Но это-то в нем и прельщало. Блок, человек, видевший все недостатки Мережковского, но — в отличие от Андрея Белого — человек твердый, верный, без лукавства и готовности кого угодно высмеять, — записал в дневнике, что после одного собрания ему хотелось поцеловать Мережковскому руку: за то, что он царь «над всеми Адриановыми». Запись эту нетрудно расшифровать, — потому что многим из знавших Мережковского хотелось иногда тоже поклониться ему и поблагодарить. За что? Не только за прошлое. За пример органически музыкального восприятия литературы и жизни. За стойкость в защите музыки. За постоянный, безмолвный упрек обыденщине и обывательщине, в какой бы форме они ни проявлялись. За внимание к тому, что одно только и достойно внимания, за интерес к тому, чем только и стоит интересоваться. За рассеянность к пустякам, за постепенное, неизменное увядание в обществе, которое пустяками бывало занято.
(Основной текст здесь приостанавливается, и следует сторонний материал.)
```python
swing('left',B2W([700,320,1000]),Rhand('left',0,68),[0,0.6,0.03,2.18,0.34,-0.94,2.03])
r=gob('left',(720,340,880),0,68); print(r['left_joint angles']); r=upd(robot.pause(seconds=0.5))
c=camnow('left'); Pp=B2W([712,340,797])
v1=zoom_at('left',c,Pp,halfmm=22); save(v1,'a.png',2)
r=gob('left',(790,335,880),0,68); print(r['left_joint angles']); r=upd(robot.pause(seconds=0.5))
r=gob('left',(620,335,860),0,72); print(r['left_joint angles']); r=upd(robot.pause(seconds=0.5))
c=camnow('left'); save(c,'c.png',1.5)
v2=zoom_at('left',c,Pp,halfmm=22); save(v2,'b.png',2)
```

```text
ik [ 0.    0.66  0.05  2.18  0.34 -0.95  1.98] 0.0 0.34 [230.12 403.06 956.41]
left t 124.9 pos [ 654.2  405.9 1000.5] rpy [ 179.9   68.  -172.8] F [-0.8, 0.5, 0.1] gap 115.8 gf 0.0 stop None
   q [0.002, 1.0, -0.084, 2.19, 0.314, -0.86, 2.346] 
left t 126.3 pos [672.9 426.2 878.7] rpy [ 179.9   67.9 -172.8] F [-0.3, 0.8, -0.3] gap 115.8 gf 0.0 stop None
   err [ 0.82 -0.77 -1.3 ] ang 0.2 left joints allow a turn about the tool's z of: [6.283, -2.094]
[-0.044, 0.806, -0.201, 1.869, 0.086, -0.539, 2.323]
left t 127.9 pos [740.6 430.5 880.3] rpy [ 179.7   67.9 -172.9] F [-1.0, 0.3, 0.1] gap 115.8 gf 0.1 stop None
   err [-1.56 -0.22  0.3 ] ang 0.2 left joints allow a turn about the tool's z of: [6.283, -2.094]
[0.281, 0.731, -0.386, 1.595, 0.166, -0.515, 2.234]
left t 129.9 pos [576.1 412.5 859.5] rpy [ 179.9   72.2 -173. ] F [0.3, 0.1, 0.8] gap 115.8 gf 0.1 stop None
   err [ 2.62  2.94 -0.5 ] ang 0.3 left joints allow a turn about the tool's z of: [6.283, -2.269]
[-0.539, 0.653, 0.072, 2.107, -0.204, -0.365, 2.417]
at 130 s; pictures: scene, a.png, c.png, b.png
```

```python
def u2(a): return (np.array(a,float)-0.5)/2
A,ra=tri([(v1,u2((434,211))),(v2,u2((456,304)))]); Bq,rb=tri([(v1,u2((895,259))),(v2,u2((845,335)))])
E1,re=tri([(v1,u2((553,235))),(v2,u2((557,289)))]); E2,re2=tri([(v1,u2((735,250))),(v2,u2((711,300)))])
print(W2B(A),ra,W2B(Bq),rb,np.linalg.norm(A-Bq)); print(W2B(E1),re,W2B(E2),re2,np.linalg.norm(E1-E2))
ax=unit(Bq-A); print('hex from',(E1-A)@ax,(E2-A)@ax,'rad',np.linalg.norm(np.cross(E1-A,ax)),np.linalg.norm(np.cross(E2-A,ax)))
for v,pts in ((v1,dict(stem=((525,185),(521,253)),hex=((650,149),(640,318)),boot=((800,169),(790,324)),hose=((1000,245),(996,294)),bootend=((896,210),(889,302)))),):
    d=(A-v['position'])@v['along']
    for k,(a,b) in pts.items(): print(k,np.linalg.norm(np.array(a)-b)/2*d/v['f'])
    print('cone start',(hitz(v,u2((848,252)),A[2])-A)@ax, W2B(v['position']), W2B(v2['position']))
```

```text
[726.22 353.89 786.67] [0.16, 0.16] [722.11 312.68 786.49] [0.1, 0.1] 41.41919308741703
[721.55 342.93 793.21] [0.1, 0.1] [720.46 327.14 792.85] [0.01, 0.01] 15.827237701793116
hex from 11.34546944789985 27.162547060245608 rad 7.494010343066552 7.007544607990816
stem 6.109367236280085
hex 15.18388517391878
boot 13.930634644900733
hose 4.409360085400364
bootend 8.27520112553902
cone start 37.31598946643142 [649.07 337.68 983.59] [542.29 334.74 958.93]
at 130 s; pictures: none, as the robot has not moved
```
За грусть, наконец, которая «чище и прекраснее веселья» и все собой облагораживает.
Слова как будто неясные. Но то, что было в Мережковском лучшего — и что почувствовал Блок, — не вполне ясно тоже. Формальная точность выражений могла бы оказаться в воспоминаниях о нем обманчивой и увести от него совсем далеко.
M. АЛДАНОВ Д. С. МЕРЕЖКОВСКИЙ
Некролог[11]
О каждом человеке нетрудно написать некролог обычного типа, — с надлежащими прилагательными в надлежащих степенях. Обычай подобных некрологов очень стар и очень хорош. Но именно о Д. С. Мережковском так писать не хочется. В громадном большинстве случаев краткие строки некролога навсегда завершают то, что о человеке пишется: больше о нем никто писать не будет, — кончено. Тогда действительно de mortuis…[12] Однако Дмитрий Сергеевич был явлением исключительным: писать о нем будут долго, он имеет на это достаточно прав.
Это был человек выдающегося ума, блестящего литературного и ораторского таланта, громадной разностороннейшей культуры, — один из ученейших людей нашей эпохи. Судьба послала ему долгую жизнь. Он проработал в литературе почти шестьдесят лет, написал несколько десятков толстых книг, встречался со всеми своими известными современниками: ведь он разговаривал с Достоевским! (из писателей, видевших Достоевского, теперь остается в живых один А. А. Плещеев). Д. С. Мережковский был знаменит: его книги, особенно «Леонардо да Винчи», в разных переводах можно было найти в любом книжном магазине любой страны Европы. Добавлю, что свою известность он носил в высшей степени просто: генеральство было совершенно чуждо его натуре. Это была одна из многих привлекательных его черт.
Служил он всю жизнь одной — очень большой — идее. Но и ее сторонники, и люди ей чуждые относились к этому служению сдержанно, — чтобы не сказать холодно. Д. С. Мережковский всю жизнь мечтал о «последователях». Их у него не было. Факт сам по себе обычный и, по общему правилу, не столь важный: у кого же из русских писателей были последователи? Едва ли не у одного Толстого, да и то лишь как у автора «Так что же нам делать». Но другие русские писатели к этому и не стремились, тогда как Д. С. Мережковский об отсутствии у него последователей говорил иногда как о кресте своей жизни. Ему часто казалось, что его просто не принимают всерьез. И в этом действительно была доля правды.
— «Я был молод, — вспоминал Мережковский в своей прекрасной статье о посмертном издании писем Чехова, — мне все хотелось поскорее разрешить вопросы о смысле бытия, о Боге, о вечности. И я предлагал их Чехову как учителю жизни. А он сводил на анекдоты да на шутки. Говорю ему, бывало, о „слезинке замученного ребенка“, которой нельзя простить, а он вдруг обернется ко мне, посмотрит на меня своими ясными, не насмешливыми, но немного холодными, „докторскими“ глазами и промолвит: „А кстати, голубчик, что я вам хотел сказать: как будете в Москве, ступайте-ка к Тестову, закажите селянку, — превосходно готовят — да не забудьте, что к ней большая водка нужна“. Мне было досадно, почти обидно: я ему о вечности, а он мне о селянке».
Самое интересное в этом воспоминании одного знаменитого писателя о другом то, что сам Мережковский признавал Чехова совершенно правым: «Надо было наговорить столько лишнего, сколько мы наговорили, надо было столько нагрешить, сколько мы нагрешили святыми словами, чтобы понять, как он (Чехов) был прав, когда молчал о святыне. Зато его слова доныне — как чистая вода лесных озер, а наши, увы, слишком похожи на трактирные зеркала, засиженные мухами, исцарапанные надписями».